"Mesmo o acúmulo de
processos no Supremo – que não é apenas corte constitucional, mas é
chamado a decidir sobre praticamente tudo, inclusive questões penais –
não justifica que as acusações contra políticos sejam tratadas desta
forma". Editorial da Gazeta do Povo:
Nos últimos dois
meses, o Supremo Tribunal Federal deu mais razões para a prerrogativa de
foro – a regra pela qual detentores de certos cargos, eleitos ou por
nomeação, sejam julgados apenas pelos tribunais superiores,
especialmente o STF – seja realmente chamada pelo seu nome popular,
“foro privilegiado”. O privilégio, no caso, é o de escapar das mãos da
Justiça.
Em fevereiro, o
ministro Marco Aurélio Mello mandou arquivar, a pedido da
Procuradoria-Geral da República, um inquérito contra o senador Romero
Jucá (MDB-RR) – aquele do “grande acordo nacional, com Supremo, com
tudo” – em que ele era investigado por desvio de recursos públicos: Jucá
teria recebido comissão por obras realizadas entre 1999 e 2001 no
município de Cantá. Como o crime de peculato pode render um máximo de 12
anos de prisão, a prescrição ocorre em 16 anos depois do cometimento do
crime, de acordo com o artigo 109 do Código Penal. Ou seja, o crime
prescreveu e, diante disso, não restava mais nada a fazer a não ser a
solicitação de arquivamento pela PGR e a aceitação do pedido por Marco
Aurélio.
A prescrição
significa que o Estado abriu mão da sua pretensão de punir, por pura
lentidão. No caso de Jucá, o Supremo recebeu o pedido de investigação em
abril de 2004. Em todos esses anos, a corte foi incapaz de conduzir o
processo de modo que Jucá acabasse julgado pelos crimes de que era
suspeito. O dano causado pela prescrição é tamanho que foi apontado até
pela defesa de Jucá. “Em vez de afirmar a inocência, infelizmente fica a
história que foi por prescrição”, disse o advogado Antônio Carlos de
Almeida Castro, o Kakay. De fato: é mais evidente o estrago que a
prescrição causa quando o acusado é realmente culpado, porque se
consagra a impunidade, mas, se o suspeito for inocente, a prescrição não
retira a dúvida que fica pairando sobre sua conduta e que talvez jamais
seja sanada diante da opinião pública.
Na última
terça-feira, dia 17, foi a vez de o ministro Celso de Mello mandar
arquivar um outro processo, desta vez envolvendo o deputado Flaviano
Melo (MDB-AC). Este caso estava em um estágio bem mais avançado que o de
Jucá, pois Melo, acusado de participar de um esquema de desvio com
funcionários do Banco do Brasil entre 1988 e 1990, quando era governador
do Acre, tinha se tornado réu em 2002 – cinco anos depois, com sua
eleição para a Câmara, o processo subiu para o Supremo, onde ficou nas
mãos de Mello por dez anos sem que fosse julgado, apesar dos insistentes
pedidos da PGR e do fato de o processo estar concluído (ou seja, as
alegações finais da acusação e da defesa já tinham sido feitas) desde 26
de maio de 2008.
Também diferentemente
do caso de Jucá, o crime de que Melo era acusado ainda não tinha
prescrito, mas isso estava prestes a acontecer, em junho deste ano.

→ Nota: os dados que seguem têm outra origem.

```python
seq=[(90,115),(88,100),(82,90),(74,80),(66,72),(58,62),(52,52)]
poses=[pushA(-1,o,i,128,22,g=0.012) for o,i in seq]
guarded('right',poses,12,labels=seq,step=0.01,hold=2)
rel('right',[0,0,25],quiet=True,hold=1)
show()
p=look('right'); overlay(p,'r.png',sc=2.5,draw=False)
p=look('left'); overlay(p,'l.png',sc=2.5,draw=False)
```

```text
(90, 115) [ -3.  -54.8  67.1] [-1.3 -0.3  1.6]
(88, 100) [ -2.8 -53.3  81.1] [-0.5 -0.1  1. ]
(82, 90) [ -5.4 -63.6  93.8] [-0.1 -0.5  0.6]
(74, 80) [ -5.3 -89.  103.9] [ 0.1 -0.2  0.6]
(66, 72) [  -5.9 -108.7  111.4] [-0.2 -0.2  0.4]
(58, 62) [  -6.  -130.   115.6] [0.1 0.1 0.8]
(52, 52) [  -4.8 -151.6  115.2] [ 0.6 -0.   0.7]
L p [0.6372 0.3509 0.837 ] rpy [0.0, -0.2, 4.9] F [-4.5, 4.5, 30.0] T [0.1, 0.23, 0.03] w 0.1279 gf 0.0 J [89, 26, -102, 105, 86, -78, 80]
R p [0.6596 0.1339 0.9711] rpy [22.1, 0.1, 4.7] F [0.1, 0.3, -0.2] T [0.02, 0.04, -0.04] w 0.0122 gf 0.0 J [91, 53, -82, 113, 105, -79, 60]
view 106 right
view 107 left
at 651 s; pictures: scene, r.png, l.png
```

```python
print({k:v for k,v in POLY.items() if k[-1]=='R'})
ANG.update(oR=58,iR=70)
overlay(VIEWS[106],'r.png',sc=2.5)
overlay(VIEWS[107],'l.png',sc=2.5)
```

Celso de Mello alegou que a denúncia era “genérica” e que não havia
“justa causa” para a continuação do processo, motivo pelo qual ele
deveria ser arquivado. Mas o relator não explicou por que levou quase
dez anos para chegar a uma conclusão aparentemente tão simples. A PGR
ainda pode recorrer do arquivamento, mas a essa altura já é o caso de
perguntar de que serviria prolongar um desfecho que se mostra
inevitável.
Esses dois casos
mostram como a Justiça pode falhar porque tarda. Mesmo o acúmulo de
processos no Supremo – que não é apenas corte constitucional, mas é
chamado a decidir sobre praticamente tudo, inclusive questões penais –
não justifica que as acusações contra políticos sejam tratadas desta
forma. Ao ver o “não desfecho” do inquérito contra Jucá e do processo de
Flaviano Melo, o brasileiro teme por fim semelhante nos processos da
Lava Jato que envolvem políticos com foro privilegiado – e cujo revisor é
justamente Celso de Mello, que tão duro havia sido com os acusados do
mensalão, tendo proferido alguns dos votos mais enfáticos na descrição
do esquema como um “projeto criminoso de poder”. Que os ministros do
Supremo percebam e retifiquem o quanto antes essas atitudes que
transformam a corte em um buraco negro no qual as acusações contra
poderosos acabam sugadas e jamais voltam à luz.